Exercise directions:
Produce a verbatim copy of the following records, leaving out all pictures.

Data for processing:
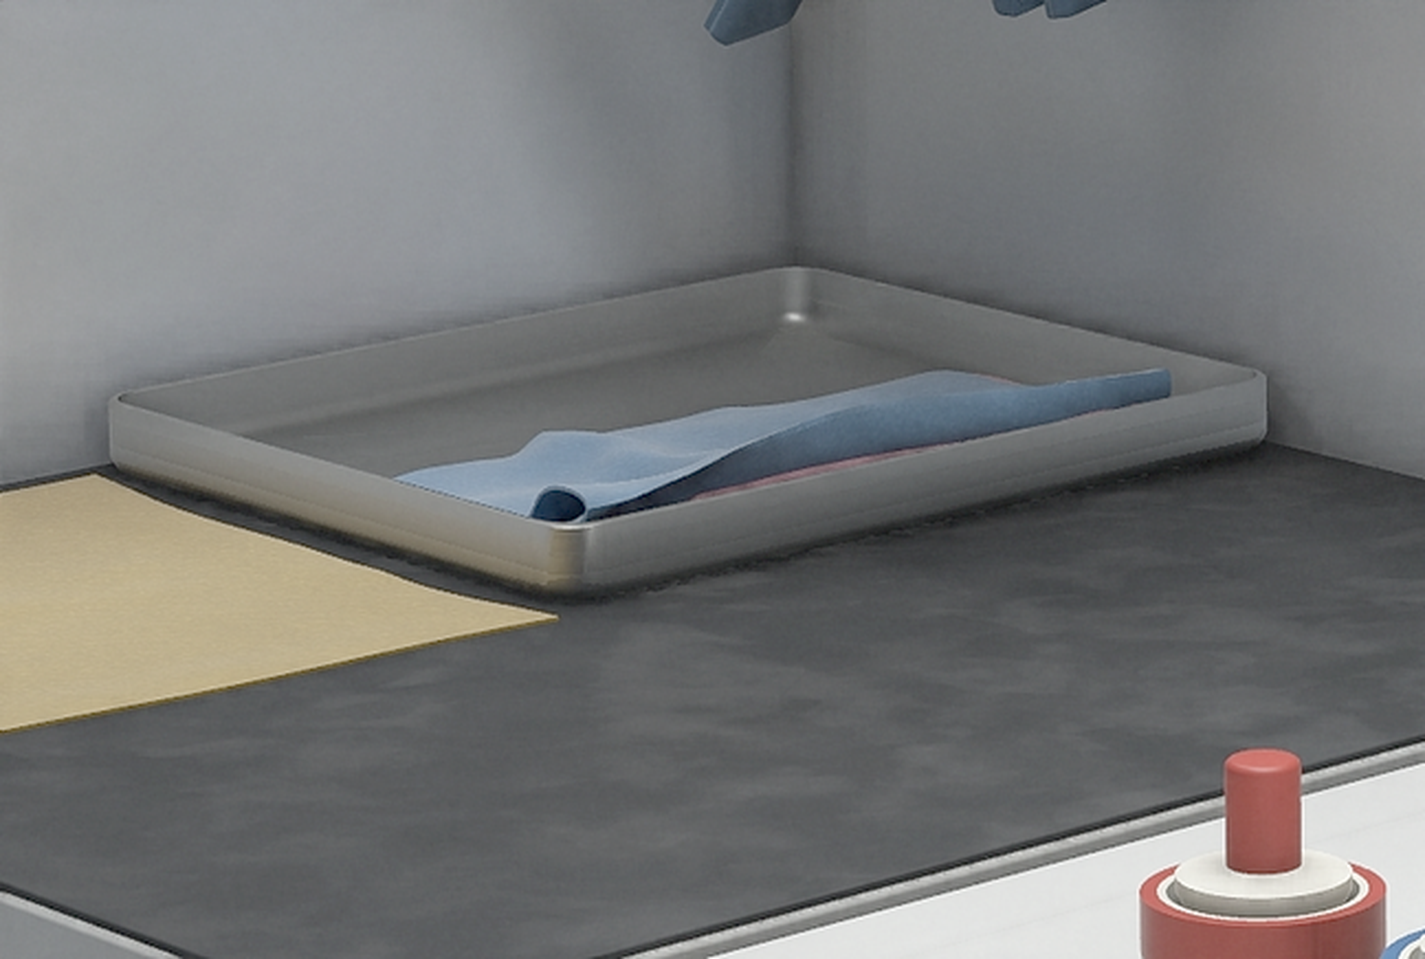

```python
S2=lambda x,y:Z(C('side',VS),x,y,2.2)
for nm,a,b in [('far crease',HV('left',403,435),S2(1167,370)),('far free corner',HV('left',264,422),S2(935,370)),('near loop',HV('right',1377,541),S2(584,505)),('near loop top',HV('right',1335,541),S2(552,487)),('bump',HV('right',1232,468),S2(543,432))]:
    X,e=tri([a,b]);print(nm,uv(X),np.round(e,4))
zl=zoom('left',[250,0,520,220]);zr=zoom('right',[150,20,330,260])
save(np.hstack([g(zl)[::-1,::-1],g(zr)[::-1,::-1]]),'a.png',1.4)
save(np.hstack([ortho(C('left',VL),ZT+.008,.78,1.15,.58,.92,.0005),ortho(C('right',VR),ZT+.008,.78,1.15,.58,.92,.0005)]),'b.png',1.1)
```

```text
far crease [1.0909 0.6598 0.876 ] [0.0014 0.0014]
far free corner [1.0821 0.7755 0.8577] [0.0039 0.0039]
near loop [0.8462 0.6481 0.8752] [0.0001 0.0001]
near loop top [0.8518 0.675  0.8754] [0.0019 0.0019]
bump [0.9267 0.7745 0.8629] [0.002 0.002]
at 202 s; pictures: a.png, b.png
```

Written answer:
```python
S2=lambda x,y:Z(C('side',VS),x,y,2.2)
for nm,a,b in [('far crease',HV('left',403,435),S2(1167,370)),('far free corner',HV('left',264,422),S2(935,370)),('near loop',HV('right',1377,541),S2(584,505)),('near loop top',HV('right',1335,541),S2(552,487)),('bump',HV('right',1232,468),S2(543,432))]:
    X,e=tri([a,b]);print(nm,uv(X),np.round(e,4))
zl=zoom('left',[250,0,520,220]);zr=zoom('right',[150,20,330,260])
save(np.hstack([g(zl)[::-1,::-1],g(zr)[::-1,::-1]]),'a.png',1.4)
save(np.hstack([ortho(C('left',VL),ZT+.008,.78,1.15,.58,.92,.0005),ortho(C('right',VR),ZT+.008,.78,1.15,.58,.92,.0005)]),'b.png',1.1)
```

```text
far crease [1.0909 0.6598 0.876 ] [0.0014 0.0014]
far free corner [1.0821 0.7755 0.8577] [0.0039 0.0039]
near loop [0.8462 0.6481 0.8752] [0.0001 0.0001]
near loop top [0.8518 0.675  0.8754] [0.0019 0.0019]
bump [0.9267 0.7745 0.8629] [0.002 0.002]
at 202 s; pictures: a.png, b.png
```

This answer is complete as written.